His chosen battlefield is the cycling forum. There are many to choose from, independent fiefdoms filled for the most part with anonymous users; Godzilla99 prefers them to the superpower Facebook, with what he sees as its dark overlord Zuck and misguided insistence on removing the cloak of anonymity.

If you’re never been to one, strap on your hat, we’re going in.

First there is the registration agreement, usually a lot of legal boilerplate to protect the owner, along with a plea to play nice. It is unlikely anybody, including the owner, has actually read this through to the end.

Then you’re free to start a discussion. Almost surely you will step on some toes, no matter what you say: just like RL (Real Life). Mind the cliques, and good luck avoiding triggering any land mines. Mind the moderators, while you’re at it. Prepare to become either addicted or appalled.

At their best they channel the almost innate camaraderie of cyclists into support for hurting or fallen comrades: ‘man down’ is always to be dreaded in the list of new posts.
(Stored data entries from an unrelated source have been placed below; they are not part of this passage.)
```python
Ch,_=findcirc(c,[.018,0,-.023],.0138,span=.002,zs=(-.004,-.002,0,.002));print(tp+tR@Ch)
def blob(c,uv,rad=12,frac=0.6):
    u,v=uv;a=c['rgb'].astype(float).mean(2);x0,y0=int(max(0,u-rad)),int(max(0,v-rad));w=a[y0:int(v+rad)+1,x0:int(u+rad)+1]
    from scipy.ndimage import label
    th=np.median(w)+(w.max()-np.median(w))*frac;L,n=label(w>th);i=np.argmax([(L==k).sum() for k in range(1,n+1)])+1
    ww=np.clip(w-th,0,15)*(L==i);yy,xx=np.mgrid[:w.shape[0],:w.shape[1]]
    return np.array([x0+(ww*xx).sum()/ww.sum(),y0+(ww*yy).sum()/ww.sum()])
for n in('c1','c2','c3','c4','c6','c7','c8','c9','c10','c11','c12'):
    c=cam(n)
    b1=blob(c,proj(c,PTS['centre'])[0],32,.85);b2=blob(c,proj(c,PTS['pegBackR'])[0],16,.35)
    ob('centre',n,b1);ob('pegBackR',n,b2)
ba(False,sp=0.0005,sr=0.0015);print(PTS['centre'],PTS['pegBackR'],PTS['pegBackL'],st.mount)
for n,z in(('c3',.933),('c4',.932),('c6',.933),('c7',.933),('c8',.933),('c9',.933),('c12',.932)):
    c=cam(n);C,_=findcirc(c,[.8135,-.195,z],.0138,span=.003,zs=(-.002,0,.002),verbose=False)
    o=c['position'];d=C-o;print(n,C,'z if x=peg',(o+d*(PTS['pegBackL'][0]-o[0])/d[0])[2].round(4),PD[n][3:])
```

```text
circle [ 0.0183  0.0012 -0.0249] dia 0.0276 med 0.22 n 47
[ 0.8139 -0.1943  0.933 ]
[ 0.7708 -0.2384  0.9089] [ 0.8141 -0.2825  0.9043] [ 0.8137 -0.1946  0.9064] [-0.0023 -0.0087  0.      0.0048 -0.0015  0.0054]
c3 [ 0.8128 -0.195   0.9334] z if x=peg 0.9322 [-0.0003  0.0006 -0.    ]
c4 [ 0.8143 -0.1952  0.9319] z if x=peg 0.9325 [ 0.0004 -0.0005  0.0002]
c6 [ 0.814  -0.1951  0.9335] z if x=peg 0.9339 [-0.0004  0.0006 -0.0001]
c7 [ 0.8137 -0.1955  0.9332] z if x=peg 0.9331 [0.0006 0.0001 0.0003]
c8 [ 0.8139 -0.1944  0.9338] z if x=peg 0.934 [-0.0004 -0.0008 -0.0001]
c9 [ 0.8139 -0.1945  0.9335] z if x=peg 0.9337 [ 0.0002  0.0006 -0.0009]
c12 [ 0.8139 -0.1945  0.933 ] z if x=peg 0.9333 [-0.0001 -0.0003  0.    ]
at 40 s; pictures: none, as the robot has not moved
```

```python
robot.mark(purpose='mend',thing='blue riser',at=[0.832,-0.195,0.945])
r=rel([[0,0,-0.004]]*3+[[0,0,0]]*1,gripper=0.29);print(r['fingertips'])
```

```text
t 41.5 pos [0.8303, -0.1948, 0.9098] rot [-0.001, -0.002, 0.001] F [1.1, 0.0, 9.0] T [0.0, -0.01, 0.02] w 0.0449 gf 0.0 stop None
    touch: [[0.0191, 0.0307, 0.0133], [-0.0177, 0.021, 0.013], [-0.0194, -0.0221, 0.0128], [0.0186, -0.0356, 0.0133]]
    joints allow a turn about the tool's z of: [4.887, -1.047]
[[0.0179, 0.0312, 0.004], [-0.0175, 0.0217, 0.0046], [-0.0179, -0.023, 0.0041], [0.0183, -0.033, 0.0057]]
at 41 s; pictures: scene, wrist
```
I’ve seen a funeral procession put together, the cortege consisting of previously virtual and very corporeal friends.

They can instrumental in planning a tour, as I discovered before the days of Airbnb when successfully advertising for hosts on an end-to-end.

Novice bike mechanics will be in heaven. Many Google hits end up at forums.

The Covid-19 crisis has spawned numberless discussions filled with users interpreting the restrictions (how long a ride is in keeping with the spirit of the government’s edict?) and agonising over the possibility of further lockdown.

At their worst, forums make the Guardian comments section look like soft play at the creche.

Despite the anonymity, it can get very personal, very fast: a group therapy session from hell, like that scene from an early Simpsons episode where the family were given the ability to zap each other with random jolts of electricity.

You can probably guess where most discussions on helmets end up.

They’re often hunting grounds for reporters looking for a story. The Daily Mail, for example, has been known to scour Mumsnet (home to many a ‘cycling widow’ mourning her MAMIL) to such an extent that users specifically warn them off in their opening post.

Almost all cycling forums seem to be male dominated. The fix is obvious — occupy! I’m sure Godzilla99 would have a few choice words to say on the matter.